Another of the May 4th people was Candace who was helping me raise my sons. Candace said, “There’s a group of healers who get together in Harrington every month. They don’t know you, but I want to take samples of the seaweeds that you harvest so that we can find out more about the vibrational qualities. When Candace came back from the meeting, I asked her what had happened. “Nothing much,” she replied, and then she smirked. “So tell me…,” I said, picking up on her excitement. “Well, really,” she said, “nothing much happened except when the alaria was placed in the center of the circle. There was a medical intuitive, a woman who is a psychic healer, and she asked, ‘Does Larch have a father who died of cancer when he was a boy?’ I said, ‘Yes,’ and she went on to say, ‘Well, I feel moved to say that Larch’s father’s spirit is guiding the group tonight, and he would like Larch to know that the alaria he harvests would have helped to heal his cancer.'” I thought for a moment, and then I said, “I’ll stay at the work.”

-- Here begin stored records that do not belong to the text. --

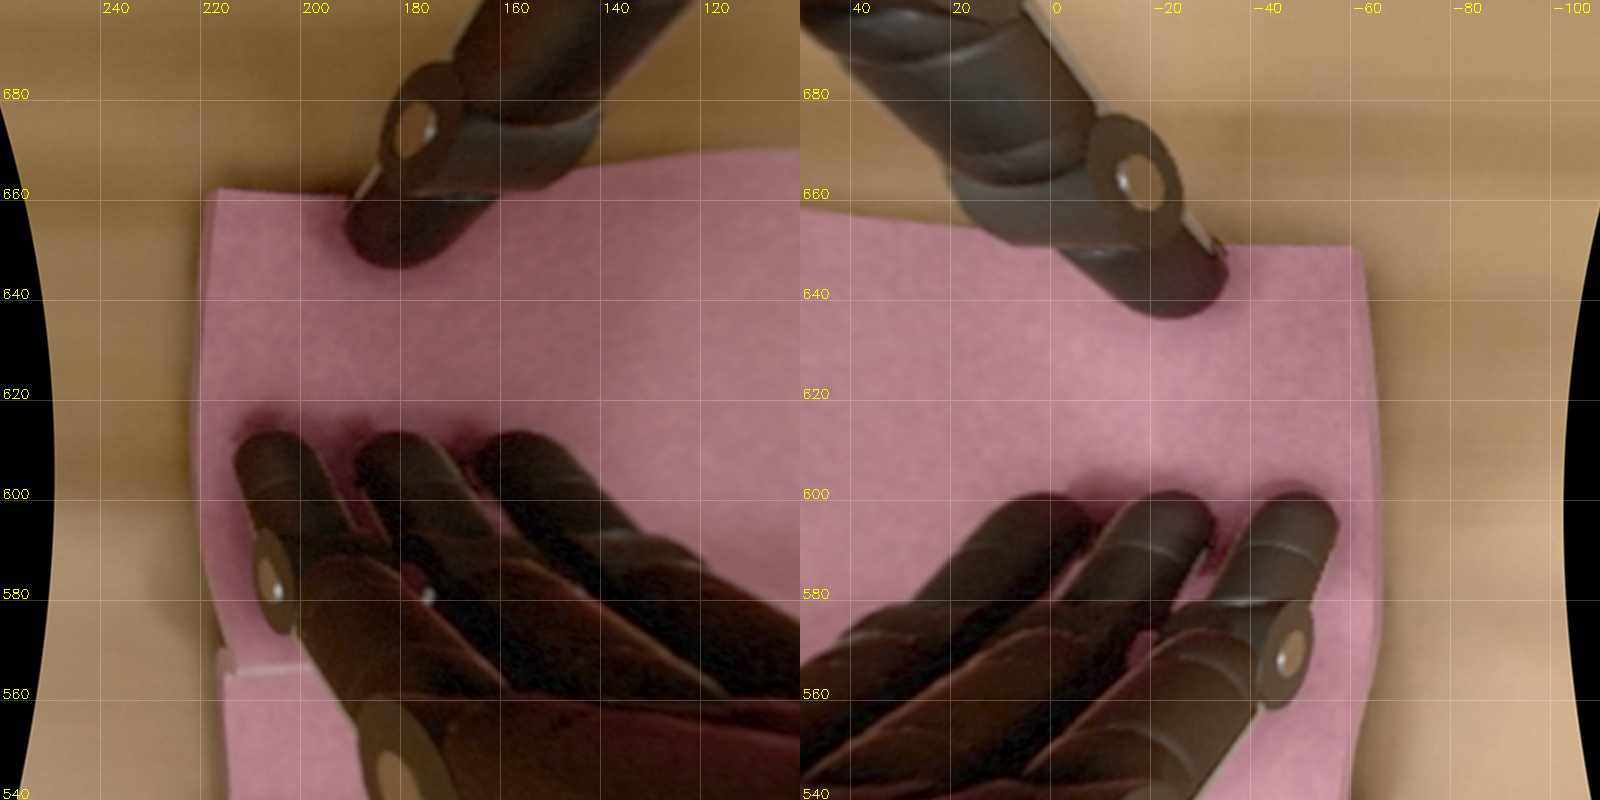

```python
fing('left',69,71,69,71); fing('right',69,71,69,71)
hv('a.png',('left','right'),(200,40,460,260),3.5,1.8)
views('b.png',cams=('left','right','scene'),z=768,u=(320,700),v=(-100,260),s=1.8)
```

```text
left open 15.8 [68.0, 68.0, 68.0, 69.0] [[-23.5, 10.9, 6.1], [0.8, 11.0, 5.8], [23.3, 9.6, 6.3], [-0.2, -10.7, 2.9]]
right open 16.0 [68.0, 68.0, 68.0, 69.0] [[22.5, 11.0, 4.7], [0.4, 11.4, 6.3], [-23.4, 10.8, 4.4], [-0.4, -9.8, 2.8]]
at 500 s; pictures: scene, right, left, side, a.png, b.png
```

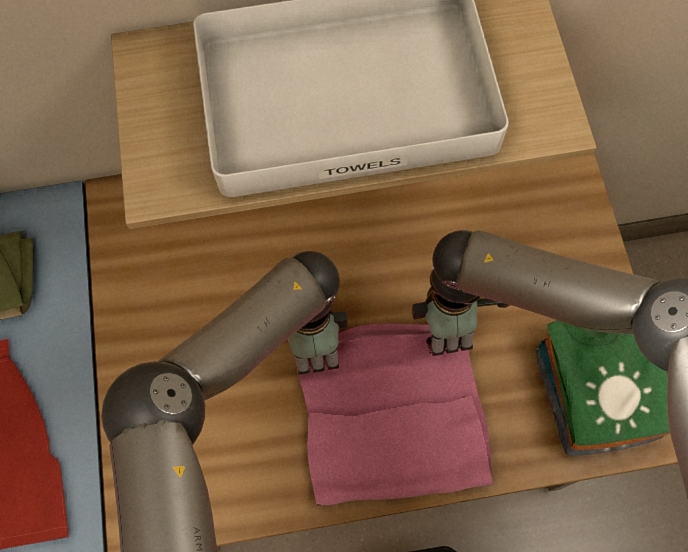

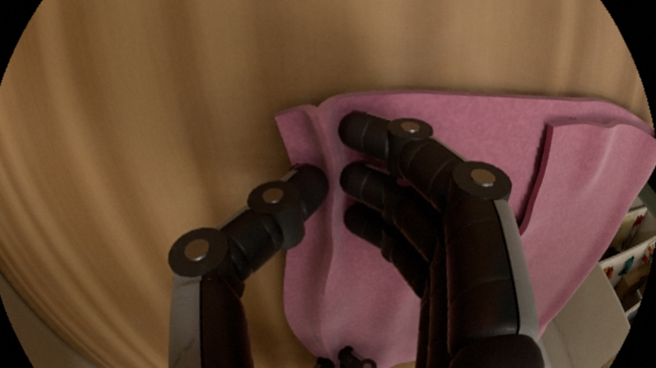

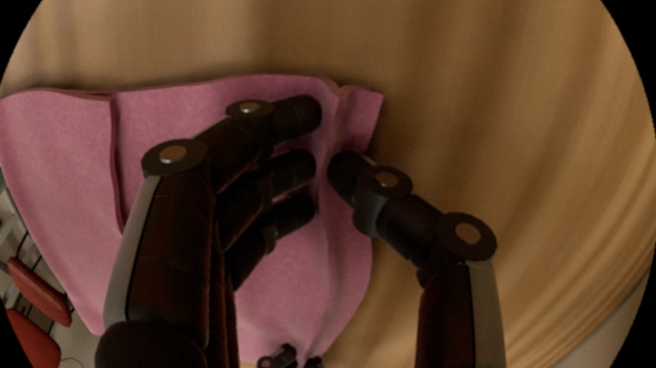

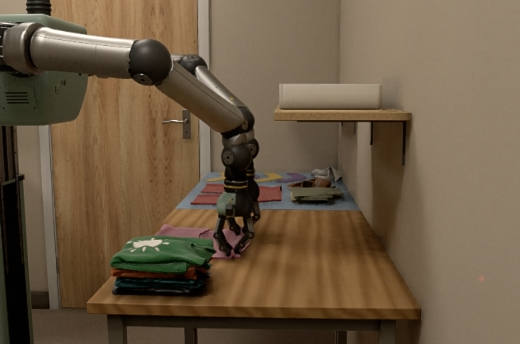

Since that time, people have channeled my father’s spirit to me at various times, and the general message could be summarized as, “He wants you to know that he never left you. He’s always available for a consult. He has his own path and his own evolution, but you have access to his mind essence, and it is constantly evolving. He encourages you to write your book.”

I was looking into my father’s eyes the night he died. Tibetans understand that a person can have access to the mind essence of another person. They speak of “direct transmission from teacher to student”. Americans are just beginning to understand this. When I talk to computer nerds, I simply say, “The night my father died, I downloaded my dad’s mind essence, and I call it The Father Legacy. It’s an app that’s always being upgraded through the Cosmic Internet. If I’m willing to ask a sincere and honest question, then shut up and listen, I get clear answers. After all, in far eastern traditional cultures with strong spirituality, it’s generally said that ancestors on the other side of the veil have seven times as much clarity as we do. Their perspective is much broader than ours. We all work together in sacred contracts. Earth is a spirit garden, a school for souls.”

Thank you, Father, for being the Great Navigator, guiding my life. And thanks to the Circle of Friends, seen and unseen, for supporting my life.